よく眠れるようにとの由貴子の気遣いが感じられる。

「…恋か…。お年頃だね。同じ学校の子なのかな?」
白磁の茶器を差し出しながら、由貴子は首を振る。
「どうも違うみたい。大人の男性みたいで、全然相手にしてくれない!て今日も憤慨していたわ。
…まあ、その方が安心だけれども」
母親らしい表情で笑った。
「息子のお嫁さまがとてもしっかりと見てくれるし、良い相談相手になってくれているから助かるの」
「…そう…」
お茶を飲むことに集中するふりをする。
「今夜のお茶もとても美味しいね」
「そう?嬉しいわ。最近は着香の技術も学ばせていただいているの」
由貴子は美しい貌を綻ばせた。

「…そう言えば、瑠璃子がママの恋人とお話ししてみたい…て」
「え⁈」
慌ててお茶を茶托に零す。
「あら、大丈夫?」
由貴子が素早くリネンで拭き取る。
「ご、ごめん。…いや…それはまだちょっと心の準備がいるかな…。
瑠璃子ちゃんに嫌われたら困るし…」
…瑠璃子と話すと澄佳との接点も増えてきそうだ…。

由貴子は可笑しそうに笑った。
「貴方を嫌う女の子なんていないわ。
…貴方はとてもハンサムだし優しい紳士だし…」
由貴子の白い手を引き寄せ、自分の膝の上に乗せる。
「ありがとう。由貴子…。
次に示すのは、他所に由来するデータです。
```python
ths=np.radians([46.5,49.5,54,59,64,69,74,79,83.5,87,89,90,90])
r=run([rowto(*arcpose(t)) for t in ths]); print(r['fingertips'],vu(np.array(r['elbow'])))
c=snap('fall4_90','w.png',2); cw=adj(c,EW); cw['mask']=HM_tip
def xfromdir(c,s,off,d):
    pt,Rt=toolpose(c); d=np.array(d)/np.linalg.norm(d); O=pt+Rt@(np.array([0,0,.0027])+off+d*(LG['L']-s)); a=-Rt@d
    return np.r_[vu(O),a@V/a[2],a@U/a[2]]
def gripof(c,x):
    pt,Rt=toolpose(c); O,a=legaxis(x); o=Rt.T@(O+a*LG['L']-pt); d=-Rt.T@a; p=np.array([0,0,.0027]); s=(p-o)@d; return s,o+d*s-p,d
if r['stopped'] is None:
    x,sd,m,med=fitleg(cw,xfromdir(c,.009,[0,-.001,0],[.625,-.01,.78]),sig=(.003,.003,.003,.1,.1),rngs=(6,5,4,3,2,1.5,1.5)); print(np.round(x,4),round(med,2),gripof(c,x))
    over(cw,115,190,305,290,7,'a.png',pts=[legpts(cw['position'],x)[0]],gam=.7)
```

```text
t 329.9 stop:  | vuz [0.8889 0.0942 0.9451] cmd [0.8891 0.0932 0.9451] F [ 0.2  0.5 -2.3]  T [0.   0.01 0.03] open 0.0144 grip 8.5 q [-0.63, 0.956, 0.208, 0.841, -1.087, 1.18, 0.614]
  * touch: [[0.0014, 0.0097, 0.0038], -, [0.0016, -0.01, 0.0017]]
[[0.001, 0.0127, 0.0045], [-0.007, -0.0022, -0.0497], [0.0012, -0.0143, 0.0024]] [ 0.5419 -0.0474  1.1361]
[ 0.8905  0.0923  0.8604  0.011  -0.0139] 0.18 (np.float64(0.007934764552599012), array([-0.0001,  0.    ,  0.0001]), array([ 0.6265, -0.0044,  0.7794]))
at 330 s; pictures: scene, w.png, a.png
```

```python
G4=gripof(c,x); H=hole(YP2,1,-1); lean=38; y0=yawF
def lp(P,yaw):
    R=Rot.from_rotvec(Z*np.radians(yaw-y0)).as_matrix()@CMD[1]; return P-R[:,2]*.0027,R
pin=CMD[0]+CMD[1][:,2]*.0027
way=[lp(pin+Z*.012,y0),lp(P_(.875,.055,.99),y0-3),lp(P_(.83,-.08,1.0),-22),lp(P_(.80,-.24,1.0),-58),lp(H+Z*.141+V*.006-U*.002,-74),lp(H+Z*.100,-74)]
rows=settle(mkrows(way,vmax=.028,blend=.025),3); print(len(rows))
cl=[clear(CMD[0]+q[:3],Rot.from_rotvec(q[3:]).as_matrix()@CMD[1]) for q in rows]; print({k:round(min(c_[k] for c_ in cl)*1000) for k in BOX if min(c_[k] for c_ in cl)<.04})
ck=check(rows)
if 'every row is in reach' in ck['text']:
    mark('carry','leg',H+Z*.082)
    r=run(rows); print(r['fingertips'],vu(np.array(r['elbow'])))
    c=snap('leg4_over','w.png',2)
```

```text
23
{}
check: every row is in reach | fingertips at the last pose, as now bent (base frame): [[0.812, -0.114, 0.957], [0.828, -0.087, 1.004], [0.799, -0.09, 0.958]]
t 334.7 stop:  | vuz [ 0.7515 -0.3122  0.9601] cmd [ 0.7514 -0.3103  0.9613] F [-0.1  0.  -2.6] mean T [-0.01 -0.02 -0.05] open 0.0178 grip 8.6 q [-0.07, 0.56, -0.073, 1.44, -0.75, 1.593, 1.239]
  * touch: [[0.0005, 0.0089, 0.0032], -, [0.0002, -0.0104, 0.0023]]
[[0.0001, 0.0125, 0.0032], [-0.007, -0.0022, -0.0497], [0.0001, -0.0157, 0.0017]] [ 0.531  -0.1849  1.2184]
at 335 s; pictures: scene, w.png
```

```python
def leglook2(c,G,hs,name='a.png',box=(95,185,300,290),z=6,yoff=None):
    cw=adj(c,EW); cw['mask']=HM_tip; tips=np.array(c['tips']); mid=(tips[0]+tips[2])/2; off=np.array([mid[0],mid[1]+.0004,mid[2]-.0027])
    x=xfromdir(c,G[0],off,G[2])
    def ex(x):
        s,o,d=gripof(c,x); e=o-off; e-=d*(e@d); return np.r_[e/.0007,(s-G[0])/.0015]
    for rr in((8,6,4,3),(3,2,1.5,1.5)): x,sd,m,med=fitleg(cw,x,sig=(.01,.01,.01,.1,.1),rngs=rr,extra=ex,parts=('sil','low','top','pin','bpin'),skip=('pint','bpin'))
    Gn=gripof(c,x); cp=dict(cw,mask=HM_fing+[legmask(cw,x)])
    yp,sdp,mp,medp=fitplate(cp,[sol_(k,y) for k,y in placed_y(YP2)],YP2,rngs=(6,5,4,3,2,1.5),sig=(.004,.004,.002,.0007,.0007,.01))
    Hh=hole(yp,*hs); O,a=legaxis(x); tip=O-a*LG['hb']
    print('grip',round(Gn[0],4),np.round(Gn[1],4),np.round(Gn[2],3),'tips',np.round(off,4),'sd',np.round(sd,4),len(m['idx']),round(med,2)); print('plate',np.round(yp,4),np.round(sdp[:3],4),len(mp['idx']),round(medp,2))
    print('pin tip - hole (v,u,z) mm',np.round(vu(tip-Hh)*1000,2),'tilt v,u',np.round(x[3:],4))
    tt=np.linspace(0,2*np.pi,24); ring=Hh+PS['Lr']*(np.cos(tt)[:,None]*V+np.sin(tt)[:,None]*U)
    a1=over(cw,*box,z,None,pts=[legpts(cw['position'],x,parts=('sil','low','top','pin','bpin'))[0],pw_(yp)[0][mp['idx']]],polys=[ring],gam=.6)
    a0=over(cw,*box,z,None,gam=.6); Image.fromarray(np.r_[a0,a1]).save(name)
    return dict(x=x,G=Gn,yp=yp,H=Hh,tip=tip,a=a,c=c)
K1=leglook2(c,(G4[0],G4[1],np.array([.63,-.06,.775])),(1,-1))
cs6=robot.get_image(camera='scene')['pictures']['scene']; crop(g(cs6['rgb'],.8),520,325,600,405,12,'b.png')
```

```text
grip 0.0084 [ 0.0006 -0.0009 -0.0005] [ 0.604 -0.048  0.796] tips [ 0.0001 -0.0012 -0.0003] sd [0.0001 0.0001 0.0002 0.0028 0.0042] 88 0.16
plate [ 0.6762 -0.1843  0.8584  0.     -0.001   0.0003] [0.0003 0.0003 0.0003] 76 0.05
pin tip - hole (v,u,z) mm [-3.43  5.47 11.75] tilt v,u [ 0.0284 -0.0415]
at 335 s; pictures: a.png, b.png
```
考えておくよ…」
…そのまま優しく抱き寄せて、唇を甘く重ねようとした刹那…。

玄関の呼び鈴が古めかしい音を立てて鳴った。

二人は同時に振り返る。
「…今頃、誰かな…」
…夜の10時を過ぎた時間だ。
「僕が出るよ」
ソファから立ち上がり、長い廊下を経て玄関に向かう。

旧式のアパルトマンゆえに、インターフォンはおろか覗き穴もない。
「どちら様ですか?」
北京語で尋ねる。
返答はない。
チェーンを付けたまま、ドアをゆっくりと開く。

…宮緒は絶句した。

「…久しぶりだな、真紘」
そこには兄、片岡直人が佇んでいた。